CHICAGO -- Libyan leader Moammar Khadafy says he stands ready to arm a black army in the United States to destroy 'white America' and set up an independent state.
Khadafy spoke by satellite Sunday to the 1985 Nation of Islam International Savior's Day Convention, hosted by Louis Farrakhan, whose controversial remarks last year prompted the Rev. Jesse Jackson to repudiate Farrakhan during Jackson's campaign for the Democratic presidential nomination.
Speaking in broken English, Khadafy urged the 400,000 black soldiers in the U.S. Army to leave the military and create a separate force.

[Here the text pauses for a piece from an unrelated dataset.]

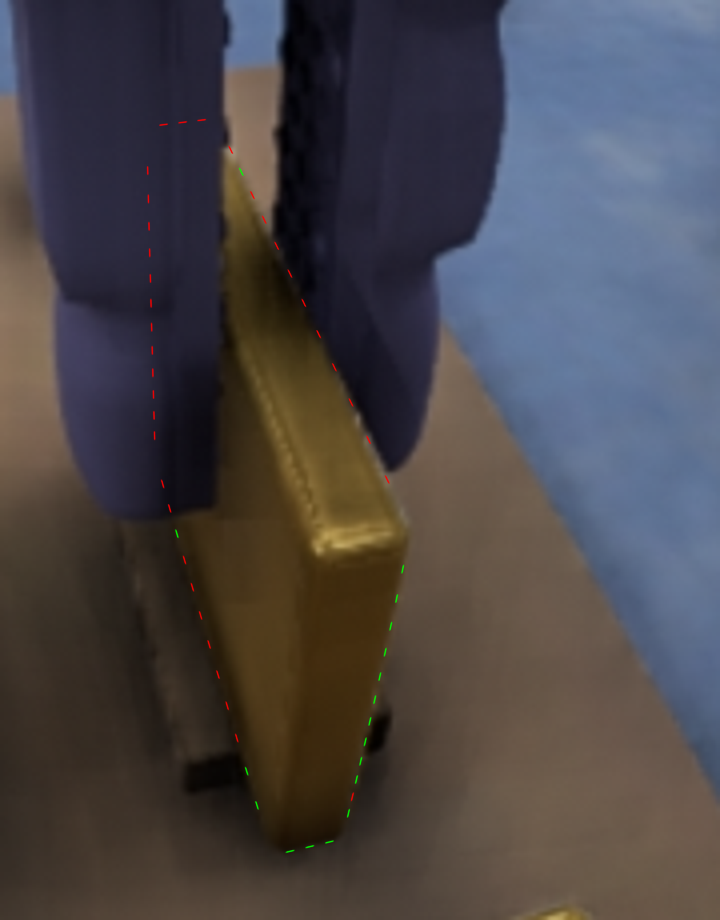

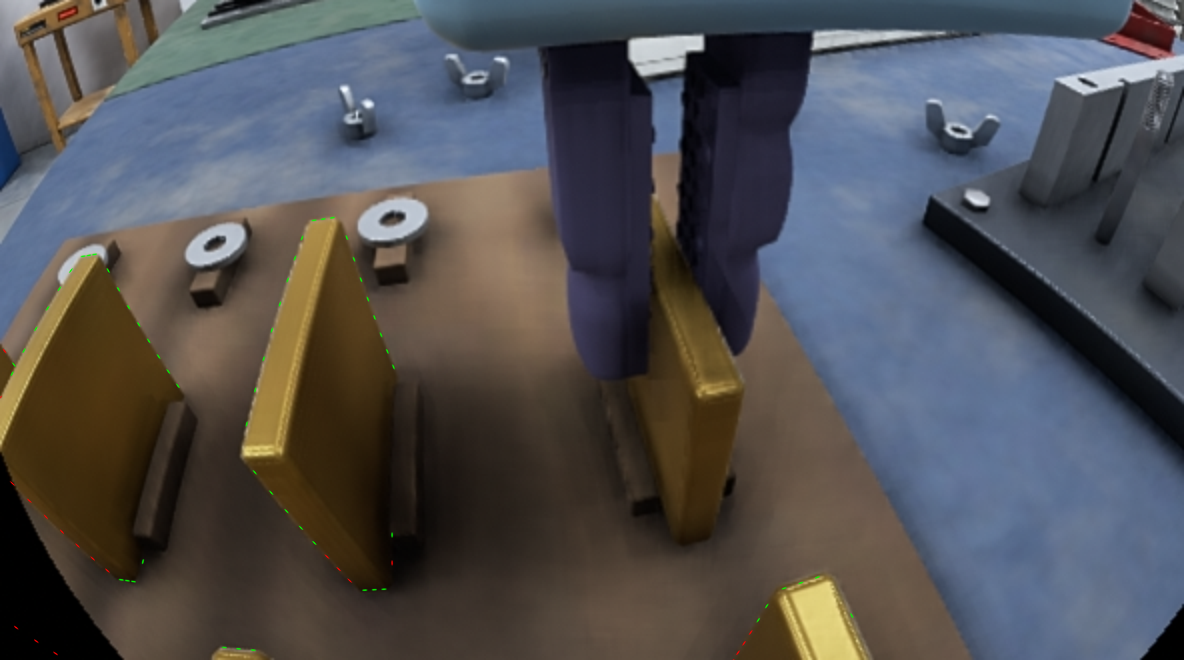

'You have the force. You have the soldiers,' Khadafy told an estimated 13,000 people at the convention. 'Call them now to leave immediately. This number is enough to create a strong army to the future enemy. We are ready to give you arms because your cause is just.'
Khadafy, introduced by Farrakhan as a 'fellow struggler in the cause of liberation for our people,' assured blacks who take up his call that he would fight beside them.
'We are with you. Don't worry. You have to trust us. We will fight together shoulder by shoulder. The final victory will be soon,' he said.
'This country must be destroyed,' Khadafy said. 'They (white Americans) refuse to accept you as American citizens. This means you are obliged to create a separate and independent state.'
He said whites have sealed their fate by failing to accept blacks: 'The whites force you to do this by refusing you in political and social life.'
Farrakhan also called for an end to white America.
'It would be an act of mercy to end the white man's world because your world is killing you and us and all of humanity,' he said. He called on American Indians and 'whites of good will' to join the fight.
Last year, Farrakhan, who had endorsed Jackson, created controversy by describing Adolf Hitler as 'a great man' and Judaism a 'gutter relgion.' Jackson later called the remarks 'reprehensible and morally indefensible.'
At the convention, Farrakhan rebuked black leaders for looking to the government for assistance, and praised the president for cutting entitlement programs.
'Thank God for Ronald Reagan,' Farrakhan said. 'Don't look to the same white father that your slave-mentality grandparents looked to. You've got to look to yourself.'
Farrakhan called for the formation of a group called People Organized Working for Economic Rebirth to estblish a black-run corporation to supply goods and services in the black community.